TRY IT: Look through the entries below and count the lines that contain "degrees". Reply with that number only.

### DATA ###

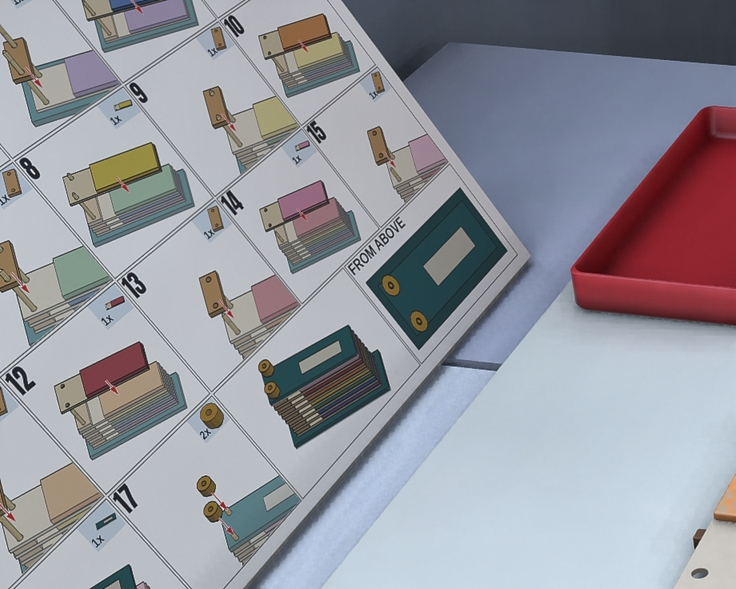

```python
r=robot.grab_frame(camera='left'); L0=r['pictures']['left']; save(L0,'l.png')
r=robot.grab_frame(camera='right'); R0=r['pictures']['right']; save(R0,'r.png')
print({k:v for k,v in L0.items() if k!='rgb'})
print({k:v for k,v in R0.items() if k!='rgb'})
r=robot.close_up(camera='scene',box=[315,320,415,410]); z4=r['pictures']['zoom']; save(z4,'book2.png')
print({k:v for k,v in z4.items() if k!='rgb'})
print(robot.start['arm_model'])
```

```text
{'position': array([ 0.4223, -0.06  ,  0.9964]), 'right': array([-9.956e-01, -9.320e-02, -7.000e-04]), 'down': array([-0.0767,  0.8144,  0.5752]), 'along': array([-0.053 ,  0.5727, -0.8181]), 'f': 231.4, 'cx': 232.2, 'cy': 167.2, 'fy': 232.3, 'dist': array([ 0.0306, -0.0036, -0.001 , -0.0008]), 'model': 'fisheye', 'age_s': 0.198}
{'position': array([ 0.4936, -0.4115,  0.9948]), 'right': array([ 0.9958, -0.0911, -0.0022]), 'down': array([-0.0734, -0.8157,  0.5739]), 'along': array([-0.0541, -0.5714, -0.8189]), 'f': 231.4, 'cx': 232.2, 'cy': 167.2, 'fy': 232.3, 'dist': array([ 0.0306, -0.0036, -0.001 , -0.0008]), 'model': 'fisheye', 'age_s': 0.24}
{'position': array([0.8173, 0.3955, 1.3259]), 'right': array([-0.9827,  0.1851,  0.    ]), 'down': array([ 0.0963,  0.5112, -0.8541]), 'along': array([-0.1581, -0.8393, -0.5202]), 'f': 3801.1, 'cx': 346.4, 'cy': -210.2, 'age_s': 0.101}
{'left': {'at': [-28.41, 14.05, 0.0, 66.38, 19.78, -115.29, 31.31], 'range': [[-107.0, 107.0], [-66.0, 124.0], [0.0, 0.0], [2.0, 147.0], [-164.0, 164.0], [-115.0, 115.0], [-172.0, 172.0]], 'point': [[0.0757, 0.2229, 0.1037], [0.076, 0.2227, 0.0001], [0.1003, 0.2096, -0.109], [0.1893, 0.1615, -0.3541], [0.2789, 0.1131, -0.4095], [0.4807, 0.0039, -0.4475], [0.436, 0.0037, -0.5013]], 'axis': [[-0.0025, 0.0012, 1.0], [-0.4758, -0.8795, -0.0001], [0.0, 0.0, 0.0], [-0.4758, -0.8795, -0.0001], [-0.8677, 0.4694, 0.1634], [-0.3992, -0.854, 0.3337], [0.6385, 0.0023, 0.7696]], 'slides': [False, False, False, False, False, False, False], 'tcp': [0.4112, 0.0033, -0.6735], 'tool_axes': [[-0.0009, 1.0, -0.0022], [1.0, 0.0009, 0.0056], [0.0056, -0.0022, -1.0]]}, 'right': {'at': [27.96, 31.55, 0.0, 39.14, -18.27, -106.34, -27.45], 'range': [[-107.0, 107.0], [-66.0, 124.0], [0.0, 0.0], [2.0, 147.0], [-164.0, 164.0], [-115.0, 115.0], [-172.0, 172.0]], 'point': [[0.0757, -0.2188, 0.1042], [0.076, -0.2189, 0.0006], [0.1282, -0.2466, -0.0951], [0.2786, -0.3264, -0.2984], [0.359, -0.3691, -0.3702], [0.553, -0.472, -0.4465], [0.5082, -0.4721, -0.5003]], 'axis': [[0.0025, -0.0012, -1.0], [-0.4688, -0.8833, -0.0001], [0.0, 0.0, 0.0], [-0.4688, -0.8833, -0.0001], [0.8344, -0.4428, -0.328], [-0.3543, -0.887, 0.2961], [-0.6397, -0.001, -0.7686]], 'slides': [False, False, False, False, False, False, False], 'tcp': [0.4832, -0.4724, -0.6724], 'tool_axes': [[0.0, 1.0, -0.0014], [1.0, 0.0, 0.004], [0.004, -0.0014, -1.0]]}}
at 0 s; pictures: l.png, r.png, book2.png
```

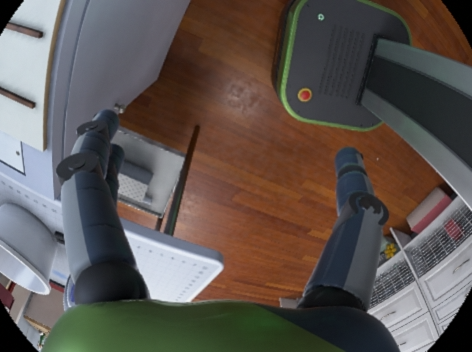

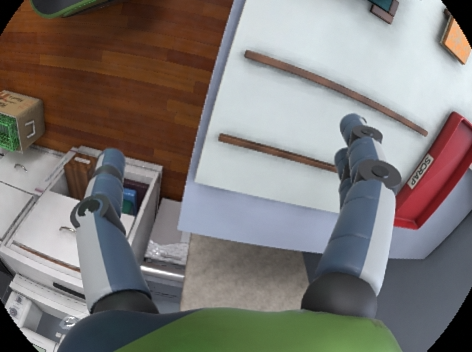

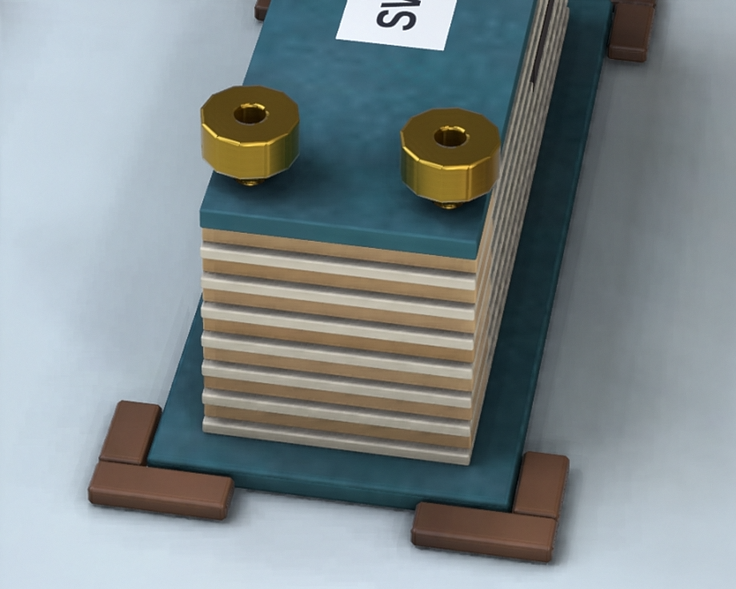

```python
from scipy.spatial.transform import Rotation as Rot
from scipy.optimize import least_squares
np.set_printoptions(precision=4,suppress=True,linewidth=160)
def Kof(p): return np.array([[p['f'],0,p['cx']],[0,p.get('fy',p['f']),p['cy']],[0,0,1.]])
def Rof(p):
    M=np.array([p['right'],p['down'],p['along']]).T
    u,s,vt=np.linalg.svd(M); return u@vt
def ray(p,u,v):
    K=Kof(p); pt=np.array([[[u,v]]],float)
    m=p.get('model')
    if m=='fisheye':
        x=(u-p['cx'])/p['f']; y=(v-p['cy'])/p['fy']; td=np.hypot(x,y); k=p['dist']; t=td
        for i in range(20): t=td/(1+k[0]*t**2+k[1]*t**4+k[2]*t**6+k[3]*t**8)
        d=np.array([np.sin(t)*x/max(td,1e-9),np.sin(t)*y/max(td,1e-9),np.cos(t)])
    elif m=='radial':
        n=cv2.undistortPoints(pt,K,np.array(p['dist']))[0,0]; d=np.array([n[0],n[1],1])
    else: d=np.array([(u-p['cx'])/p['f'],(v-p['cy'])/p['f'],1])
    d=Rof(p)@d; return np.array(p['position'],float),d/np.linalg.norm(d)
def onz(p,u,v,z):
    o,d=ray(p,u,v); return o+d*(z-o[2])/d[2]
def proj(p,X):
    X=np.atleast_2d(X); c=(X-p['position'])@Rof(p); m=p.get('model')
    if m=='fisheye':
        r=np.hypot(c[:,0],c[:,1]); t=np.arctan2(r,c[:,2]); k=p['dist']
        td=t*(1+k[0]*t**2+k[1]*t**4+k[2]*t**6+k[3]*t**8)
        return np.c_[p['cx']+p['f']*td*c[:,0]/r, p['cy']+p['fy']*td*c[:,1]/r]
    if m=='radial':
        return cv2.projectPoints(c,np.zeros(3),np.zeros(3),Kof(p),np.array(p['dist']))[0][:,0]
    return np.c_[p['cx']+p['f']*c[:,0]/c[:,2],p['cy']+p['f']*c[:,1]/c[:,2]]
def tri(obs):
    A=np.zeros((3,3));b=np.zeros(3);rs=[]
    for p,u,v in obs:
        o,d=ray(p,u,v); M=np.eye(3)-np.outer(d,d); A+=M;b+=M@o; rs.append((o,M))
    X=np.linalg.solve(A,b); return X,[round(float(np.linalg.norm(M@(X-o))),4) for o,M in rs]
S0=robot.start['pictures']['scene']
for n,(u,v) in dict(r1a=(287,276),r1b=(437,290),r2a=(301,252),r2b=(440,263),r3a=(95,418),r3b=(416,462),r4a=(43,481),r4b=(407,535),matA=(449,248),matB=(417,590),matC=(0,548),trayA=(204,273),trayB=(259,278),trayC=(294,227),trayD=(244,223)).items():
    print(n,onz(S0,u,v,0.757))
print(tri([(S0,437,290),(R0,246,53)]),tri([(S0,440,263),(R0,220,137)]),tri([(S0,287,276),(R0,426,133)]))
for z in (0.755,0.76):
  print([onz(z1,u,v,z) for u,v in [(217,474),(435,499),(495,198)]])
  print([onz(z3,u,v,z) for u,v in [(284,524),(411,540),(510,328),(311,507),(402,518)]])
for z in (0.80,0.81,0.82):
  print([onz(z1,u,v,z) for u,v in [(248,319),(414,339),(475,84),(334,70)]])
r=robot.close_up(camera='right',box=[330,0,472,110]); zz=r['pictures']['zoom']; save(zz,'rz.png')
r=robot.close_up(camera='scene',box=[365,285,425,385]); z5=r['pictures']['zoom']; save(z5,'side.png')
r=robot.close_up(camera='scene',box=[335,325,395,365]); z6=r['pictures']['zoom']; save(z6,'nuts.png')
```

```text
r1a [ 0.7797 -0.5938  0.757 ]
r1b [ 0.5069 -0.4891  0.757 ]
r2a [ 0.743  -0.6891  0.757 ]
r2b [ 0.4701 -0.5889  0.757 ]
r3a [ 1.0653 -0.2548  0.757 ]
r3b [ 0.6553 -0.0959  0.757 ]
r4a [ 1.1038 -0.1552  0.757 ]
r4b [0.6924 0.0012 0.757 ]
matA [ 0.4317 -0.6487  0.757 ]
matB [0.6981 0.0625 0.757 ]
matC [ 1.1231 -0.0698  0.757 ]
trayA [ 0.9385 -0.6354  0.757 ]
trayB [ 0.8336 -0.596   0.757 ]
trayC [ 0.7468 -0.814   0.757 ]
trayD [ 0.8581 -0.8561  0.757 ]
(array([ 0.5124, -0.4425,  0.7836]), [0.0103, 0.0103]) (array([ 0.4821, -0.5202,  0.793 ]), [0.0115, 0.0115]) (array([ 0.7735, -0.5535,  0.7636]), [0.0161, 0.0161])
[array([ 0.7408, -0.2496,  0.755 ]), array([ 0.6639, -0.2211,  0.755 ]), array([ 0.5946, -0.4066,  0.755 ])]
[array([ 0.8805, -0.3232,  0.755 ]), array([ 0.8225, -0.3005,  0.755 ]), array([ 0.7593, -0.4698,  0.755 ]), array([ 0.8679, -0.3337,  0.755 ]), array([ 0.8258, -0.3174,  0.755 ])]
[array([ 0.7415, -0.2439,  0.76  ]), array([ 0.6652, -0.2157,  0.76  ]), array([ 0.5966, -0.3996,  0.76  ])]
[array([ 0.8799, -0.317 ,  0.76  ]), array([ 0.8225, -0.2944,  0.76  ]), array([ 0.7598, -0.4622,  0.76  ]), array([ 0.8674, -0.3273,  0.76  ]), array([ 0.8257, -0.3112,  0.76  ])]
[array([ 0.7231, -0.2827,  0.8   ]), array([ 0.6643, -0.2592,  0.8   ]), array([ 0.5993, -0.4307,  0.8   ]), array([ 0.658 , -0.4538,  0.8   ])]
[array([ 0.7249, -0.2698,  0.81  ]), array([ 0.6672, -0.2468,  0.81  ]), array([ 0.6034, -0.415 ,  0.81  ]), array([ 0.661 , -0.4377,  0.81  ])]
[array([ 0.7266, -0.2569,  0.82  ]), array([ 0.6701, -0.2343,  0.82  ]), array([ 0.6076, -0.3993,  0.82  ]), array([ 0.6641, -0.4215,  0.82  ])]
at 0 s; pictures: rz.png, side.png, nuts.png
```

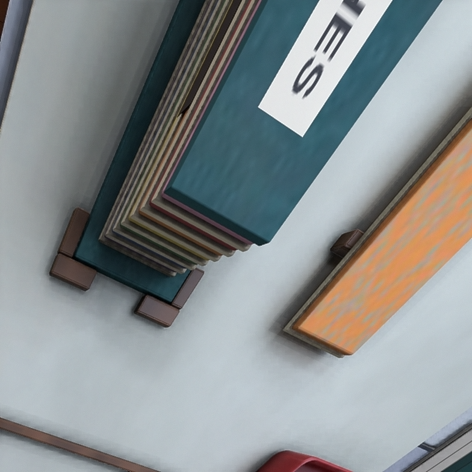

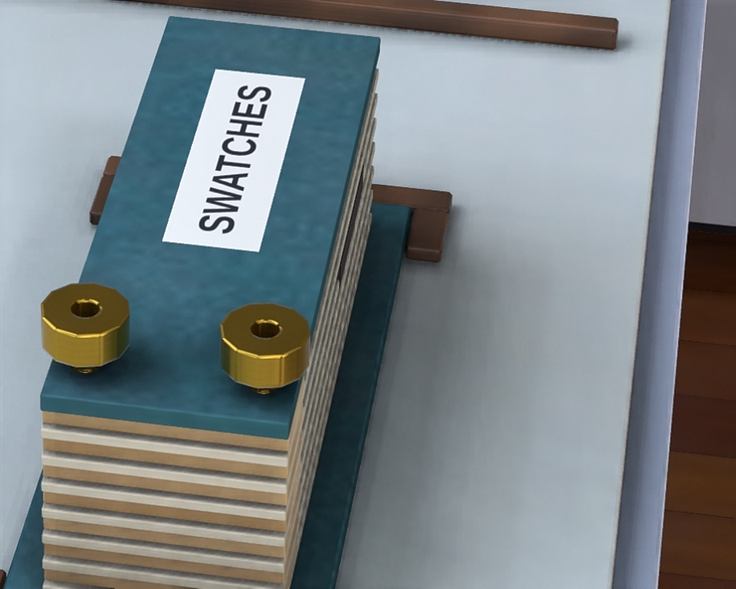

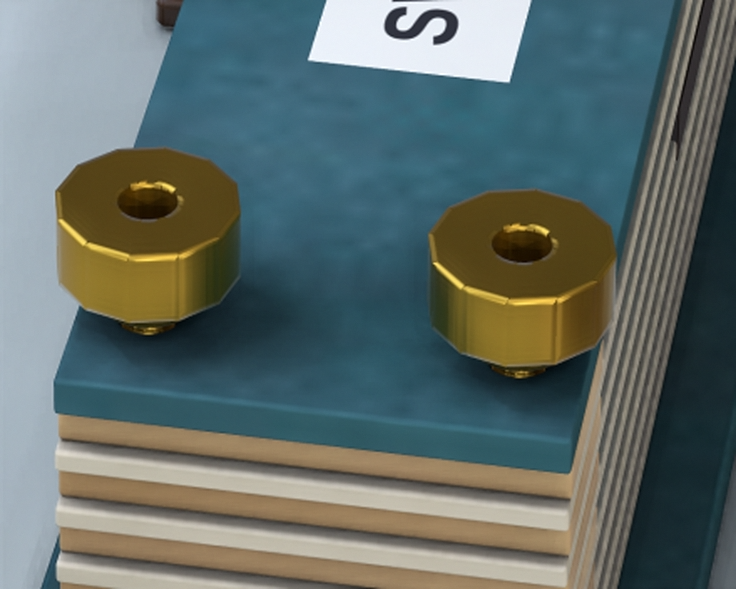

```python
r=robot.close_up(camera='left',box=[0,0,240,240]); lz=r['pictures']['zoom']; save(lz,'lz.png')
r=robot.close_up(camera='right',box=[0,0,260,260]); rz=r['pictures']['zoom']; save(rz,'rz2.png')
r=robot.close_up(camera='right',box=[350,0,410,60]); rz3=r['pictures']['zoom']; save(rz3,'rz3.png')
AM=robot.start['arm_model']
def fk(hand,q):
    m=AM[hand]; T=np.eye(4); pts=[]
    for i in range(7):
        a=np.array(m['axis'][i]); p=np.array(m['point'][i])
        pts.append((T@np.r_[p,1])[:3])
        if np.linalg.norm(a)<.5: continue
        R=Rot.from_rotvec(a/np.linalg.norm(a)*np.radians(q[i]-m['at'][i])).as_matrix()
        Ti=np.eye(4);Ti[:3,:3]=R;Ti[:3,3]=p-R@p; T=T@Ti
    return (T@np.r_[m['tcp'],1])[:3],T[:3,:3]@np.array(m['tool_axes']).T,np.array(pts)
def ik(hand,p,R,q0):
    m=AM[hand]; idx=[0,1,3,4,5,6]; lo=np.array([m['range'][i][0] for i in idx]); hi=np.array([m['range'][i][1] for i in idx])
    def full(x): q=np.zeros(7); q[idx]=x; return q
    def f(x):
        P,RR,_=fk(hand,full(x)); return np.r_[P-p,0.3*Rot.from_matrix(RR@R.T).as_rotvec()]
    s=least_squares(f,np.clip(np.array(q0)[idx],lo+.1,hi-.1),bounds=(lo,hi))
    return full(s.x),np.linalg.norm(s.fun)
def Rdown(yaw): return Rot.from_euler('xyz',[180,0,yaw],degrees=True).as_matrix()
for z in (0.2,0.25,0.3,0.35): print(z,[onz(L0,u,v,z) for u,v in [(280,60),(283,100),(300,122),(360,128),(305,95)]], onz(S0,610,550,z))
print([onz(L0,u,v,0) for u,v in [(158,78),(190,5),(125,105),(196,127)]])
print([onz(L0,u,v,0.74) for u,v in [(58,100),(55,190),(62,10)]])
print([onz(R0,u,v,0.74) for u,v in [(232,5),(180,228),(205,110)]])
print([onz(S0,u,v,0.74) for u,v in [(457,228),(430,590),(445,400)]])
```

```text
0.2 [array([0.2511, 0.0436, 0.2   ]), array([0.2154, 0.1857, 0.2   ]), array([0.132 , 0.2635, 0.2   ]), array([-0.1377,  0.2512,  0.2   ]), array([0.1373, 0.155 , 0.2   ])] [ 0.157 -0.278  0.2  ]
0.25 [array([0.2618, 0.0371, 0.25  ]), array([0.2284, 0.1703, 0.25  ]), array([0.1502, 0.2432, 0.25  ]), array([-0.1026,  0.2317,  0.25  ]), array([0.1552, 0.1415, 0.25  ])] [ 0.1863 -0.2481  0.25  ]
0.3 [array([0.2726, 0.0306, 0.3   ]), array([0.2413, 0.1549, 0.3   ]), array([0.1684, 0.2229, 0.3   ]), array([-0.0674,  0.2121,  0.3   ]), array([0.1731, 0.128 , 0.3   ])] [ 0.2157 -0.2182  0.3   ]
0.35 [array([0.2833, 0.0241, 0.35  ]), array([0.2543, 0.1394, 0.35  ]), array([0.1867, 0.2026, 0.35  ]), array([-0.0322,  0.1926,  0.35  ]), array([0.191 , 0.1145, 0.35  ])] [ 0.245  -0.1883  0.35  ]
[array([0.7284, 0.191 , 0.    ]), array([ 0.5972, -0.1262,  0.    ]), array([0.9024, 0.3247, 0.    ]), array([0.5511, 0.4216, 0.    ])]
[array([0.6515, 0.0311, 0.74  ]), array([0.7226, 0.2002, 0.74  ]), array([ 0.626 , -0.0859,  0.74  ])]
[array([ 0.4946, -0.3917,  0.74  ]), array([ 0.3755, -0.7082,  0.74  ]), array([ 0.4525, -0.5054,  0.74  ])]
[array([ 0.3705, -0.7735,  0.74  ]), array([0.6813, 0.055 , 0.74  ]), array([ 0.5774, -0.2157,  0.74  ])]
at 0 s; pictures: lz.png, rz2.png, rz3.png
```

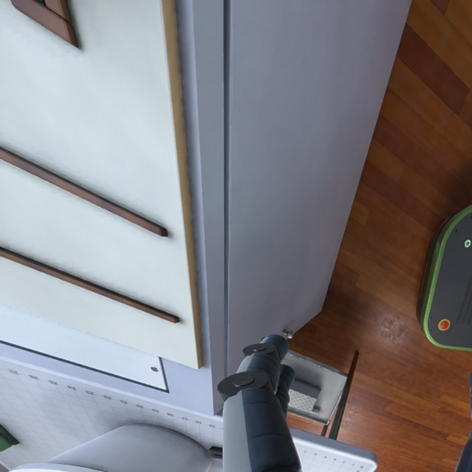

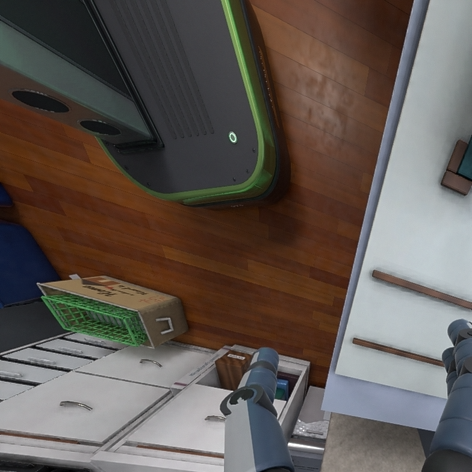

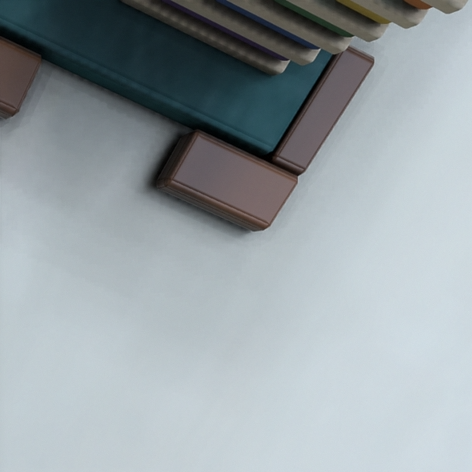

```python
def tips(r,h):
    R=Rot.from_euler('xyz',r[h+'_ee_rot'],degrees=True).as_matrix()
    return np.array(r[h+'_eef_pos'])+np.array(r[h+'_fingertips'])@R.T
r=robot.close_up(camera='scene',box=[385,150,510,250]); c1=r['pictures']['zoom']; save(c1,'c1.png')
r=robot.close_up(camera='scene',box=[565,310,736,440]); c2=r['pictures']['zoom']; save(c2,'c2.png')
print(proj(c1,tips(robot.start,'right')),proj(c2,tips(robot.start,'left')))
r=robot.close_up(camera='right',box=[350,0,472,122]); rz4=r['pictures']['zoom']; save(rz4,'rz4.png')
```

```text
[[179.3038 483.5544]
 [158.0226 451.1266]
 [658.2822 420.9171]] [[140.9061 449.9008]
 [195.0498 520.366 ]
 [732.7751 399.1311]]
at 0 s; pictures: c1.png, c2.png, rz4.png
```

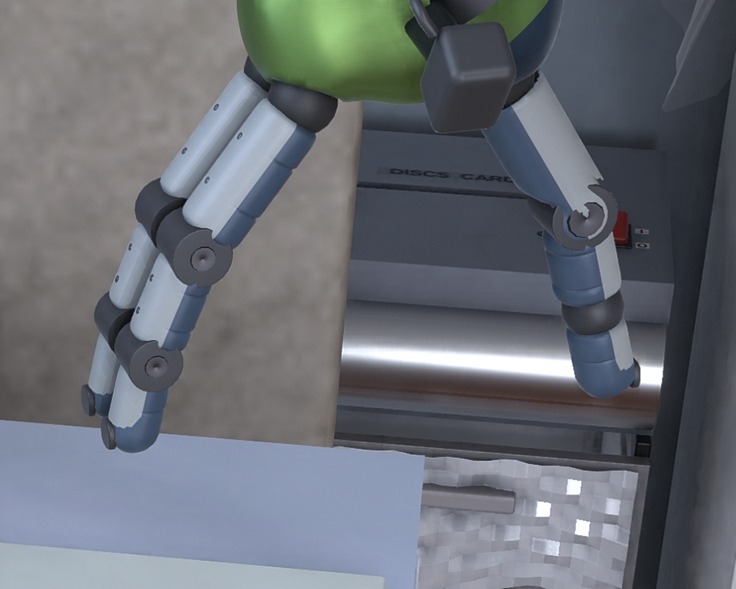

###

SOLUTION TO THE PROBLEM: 2